We own Royal Bank
It's official. We the taxpayer own one of the world's biggest banks, Royal Bank of Scotland, or 58% of it.
Only a tiny number of RBS's shareholders chose to buy any of the new shares in Royal Bank that were being sold in order to strengthen its balance sheet - which was inevitable, since the new shares were more expensive than the price of the existing shares on the stock market.
So the Treasury, on behalf of taxpayers, bought up the remaining 23bn shares at 65.5p each.
And, with last night's market price at 55p, we as taxpayers are already sitting on a loss of £2.4bn on this stake.
But the share price may rise.
What's more important is that this huge bank - which has just under £2,000bn of assets - is now majority controlled by the state.
Its shares will be in the hands of a special new company, UK Financial Investments Limited, owned by the Treasury, but described as being at arms length from it (see my earlier note, "a new taxpayer-owned mega-bank").
This is intended to demonstrate that ministers will not meddle in Royal Bank's day to day operations.
That said, it is utterly implausible that ministers and officials will be able to stand by idly as and when Royal Bank takes actions that affect millions of voters.

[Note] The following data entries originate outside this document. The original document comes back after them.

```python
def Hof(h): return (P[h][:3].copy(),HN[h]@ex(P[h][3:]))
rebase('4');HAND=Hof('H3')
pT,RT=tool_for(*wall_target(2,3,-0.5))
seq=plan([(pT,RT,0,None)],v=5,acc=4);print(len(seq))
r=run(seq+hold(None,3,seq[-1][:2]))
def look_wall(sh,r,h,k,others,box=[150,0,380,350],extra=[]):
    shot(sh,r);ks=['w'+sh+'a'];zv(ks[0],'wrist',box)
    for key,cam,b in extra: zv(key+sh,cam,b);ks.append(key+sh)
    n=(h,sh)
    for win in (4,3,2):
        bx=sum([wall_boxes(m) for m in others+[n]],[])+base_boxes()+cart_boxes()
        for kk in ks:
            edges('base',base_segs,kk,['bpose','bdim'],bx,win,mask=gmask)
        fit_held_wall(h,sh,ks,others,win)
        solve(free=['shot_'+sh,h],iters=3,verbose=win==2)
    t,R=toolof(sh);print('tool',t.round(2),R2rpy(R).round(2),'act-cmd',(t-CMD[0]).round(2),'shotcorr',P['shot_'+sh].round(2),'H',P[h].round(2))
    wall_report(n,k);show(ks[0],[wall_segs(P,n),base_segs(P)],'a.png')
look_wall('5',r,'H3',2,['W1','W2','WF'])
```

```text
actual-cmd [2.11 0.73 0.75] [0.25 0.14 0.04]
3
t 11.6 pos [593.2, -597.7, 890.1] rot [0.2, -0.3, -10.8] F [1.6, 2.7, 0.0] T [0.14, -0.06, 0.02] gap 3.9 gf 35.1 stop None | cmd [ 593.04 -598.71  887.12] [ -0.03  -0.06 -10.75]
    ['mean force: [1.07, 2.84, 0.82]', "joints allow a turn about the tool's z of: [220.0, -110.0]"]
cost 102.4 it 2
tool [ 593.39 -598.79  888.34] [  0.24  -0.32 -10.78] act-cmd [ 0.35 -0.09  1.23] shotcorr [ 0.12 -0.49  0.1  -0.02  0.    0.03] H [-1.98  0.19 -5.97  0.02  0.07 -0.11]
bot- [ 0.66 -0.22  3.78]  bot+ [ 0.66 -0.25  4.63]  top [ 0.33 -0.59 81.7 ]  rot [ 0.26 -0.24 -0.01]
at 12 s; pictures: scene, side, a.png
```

The commercial judgements of Royal Bank's management will inevitably be conditioned by the inescapable fact that we the taxpayers now own the bank.

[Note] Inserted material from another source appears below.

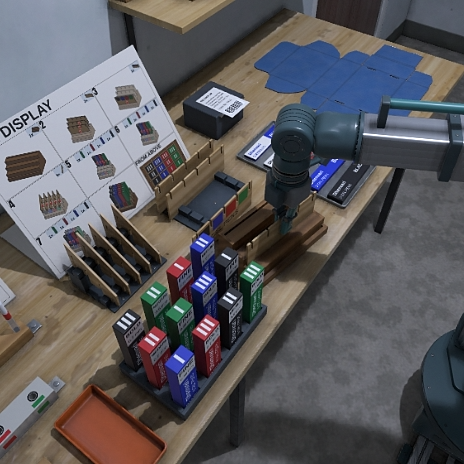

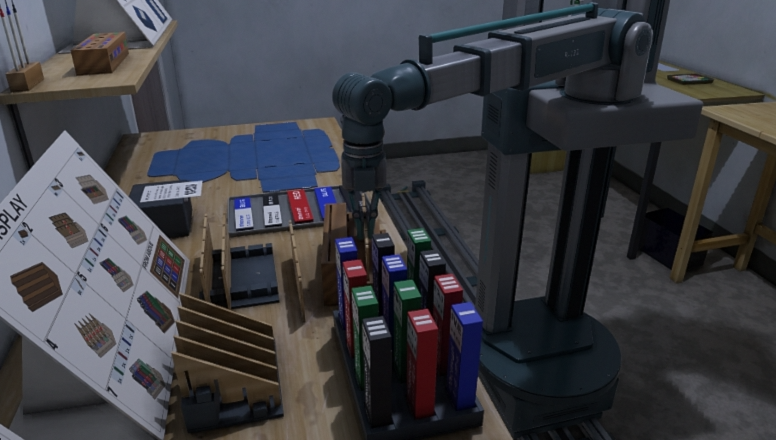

That's about a great deal more than whether it pays bonuses to senior executives or how much it lends to small business and homeowners (which is where the government has already exerted explicit pressure).
It's about fundamental questions of culture and about how much risk the bank is prepared to take or is allowed to take by the new proprietor.
Those who run banks such as Royal Bank have for years seen themselves as creators and manufacturers of financial products, companies that can generate incremental wealth and can grow faster than the underlying rate of the economy.
They didn't want to see themselves as the infrastructure of the economy, that couldn't and shouldn't attempt to push up their profits at an accelerating rate. Somehow it was a bit too humiliating to be no more than the pipework for the real generators of wealth, companies with genuinely new services, real products and real technology.
So bankers created and exploited new "financial technology" that enriched themselves (for a while, at least) and was supposedly benefiting all of us by providing unlimited quantities of credit at astonishingly cheap rates.
Much of that technology - the collateralised debt obligations, the collateralised loan obligations, the credit default swaps, the structured investment vehicles - generated colossal losses, hobbled the global banking system, and is part of the reason why taxpayers all over the world are now propping up wounded banks on a mindboggling scale.
So whether they like it or not, most banks and bankers are destined to lead a quieter, duller life for many years.
Which, many taxpayers would say, isn't such a terrible thing.
If our banks simply concentrated on the very basics - taking deposits, providing simple loans to customers they actually know, moving our money to where we want it to go - would that be so disastrous?
Throughout the entire history of banking there's always been a tension between their core function as public-service utilities and the desire of the bankers themselves to earn super-normal returns by speculating with their depositors' cash.
Whether they like it or not, all our banks will for the next few years look a lot more like building societies and a lot less like Goldman Sachs.
UPDATE, 09:45AM: Sorry. I forgot the elephant in the room, Royal Bank of Scotland's £1900bn of borrowings, deposits and other liabilities.
I'm sure these will be kept off the formal public sector balance sheet. The public finances really wouldn't look pretty if another 140% of GDP was added to the national debt.
But now that taxpayers own 58% of Royal Bank, we are explicitly and formally standing behind its entire, gargantuan balance sheet, its assets and its liabilities.
That was always true in an implicit sense, because Royal Bank was too big to be allowed by the government to fail.
But we shouldn't pretend that the liability isn't real. The assessment of Royal Bank's credit-worthiness is now closely linked to an assessment of the credit-worthiness of the UK state.
That cuts both ways. Royal Bank is benefitting from having the financial support of the state (which is why it really does have to behave itself).
But the fact that Royal Bank has this conspicuous support also shines quite a bright light on the huge and growing liabilities of the state, which will have an impact on the perceived credit-worthiness of Britain - and not in a nice way.